If you think the computer has too many orders or units, its just because they built a ♥♥♥♥ load of units and have a better order economy than you.
Order economy is probably one of the trickier skills for new players to master, so you'll probably end up with less orders than your opponents for a while.
Enemy nations will usually have more units than new players, too, since most other 4x games allow players to get away with building a dozen units and phoning it in for the rest of the game. In Old world you typically need to build 30-100 units in a given game and half of them are going to die before the game ends.
Ultimately though, these games are assymetrical. It's not as if any of the computer opponents can force you to not declare war against them because of "good opinion", where any player can make a computer nation friendly and form a peace Treaty to almost guarantee they'll never be attacked. We don't consider this "cheating" for the human player even though you're forcing the computer players to stop playing the game normally and, basically, let you win. Ruthless setting helps with this slightly, but barely, tbh.
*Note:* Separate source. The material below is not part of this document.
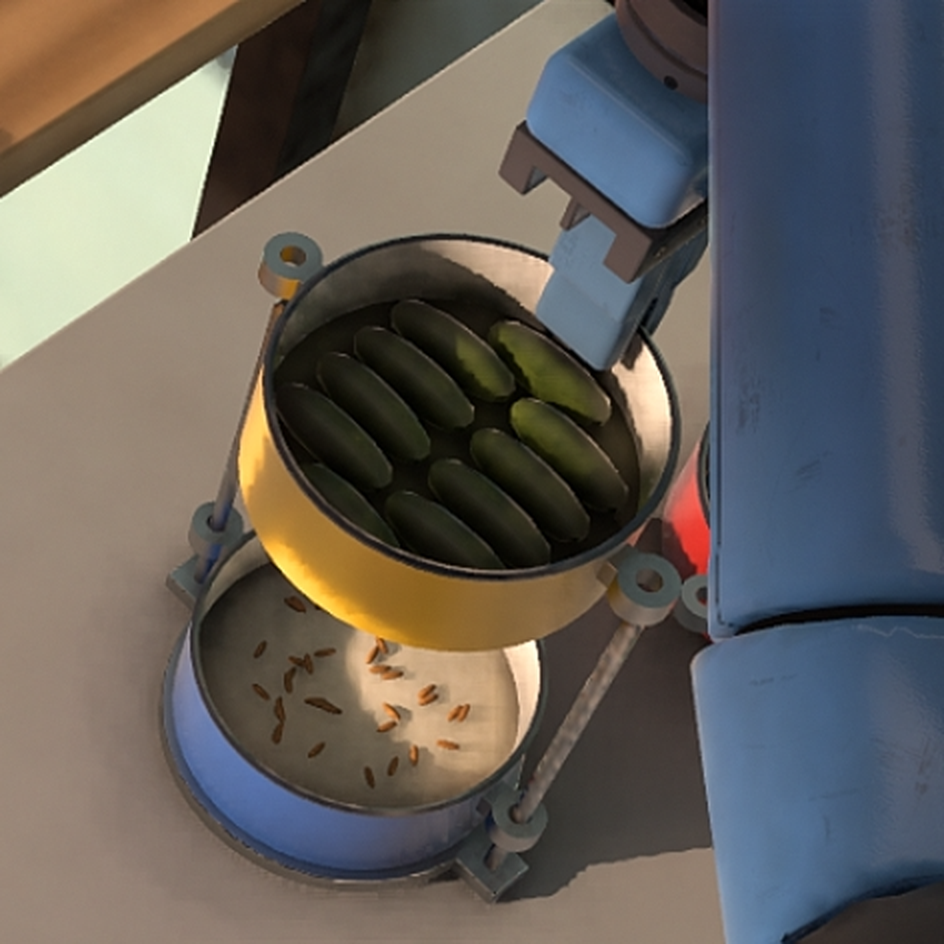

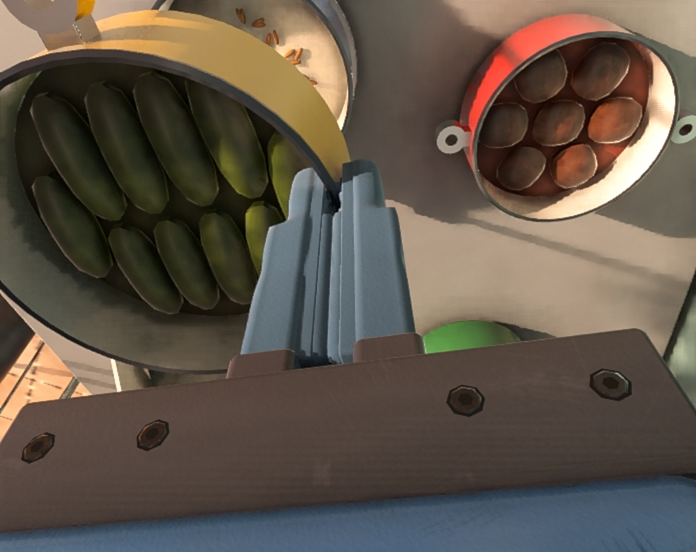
Tldr: no the computers don't cheat, they play by slightly different rules which more often than not benefits the player signficantly more than the computer opponents, and there's assymetry around the starting layout of an a.im nation compared to a human nation.
Being attacked means that the AI knows where you are and what your army composition is. It did the math and knows that it is stronger than you. You would do the same, if the roles were reversed. You have to be more aggressive with your own scouting and with building up your own army, even if you only use it as a deterrent or defense.
I agree with lauruswoife that having one nation's units hide in the territory of another when at peace to attack with ranged units is a cheesy cheat. Just have to use ranged units to counter.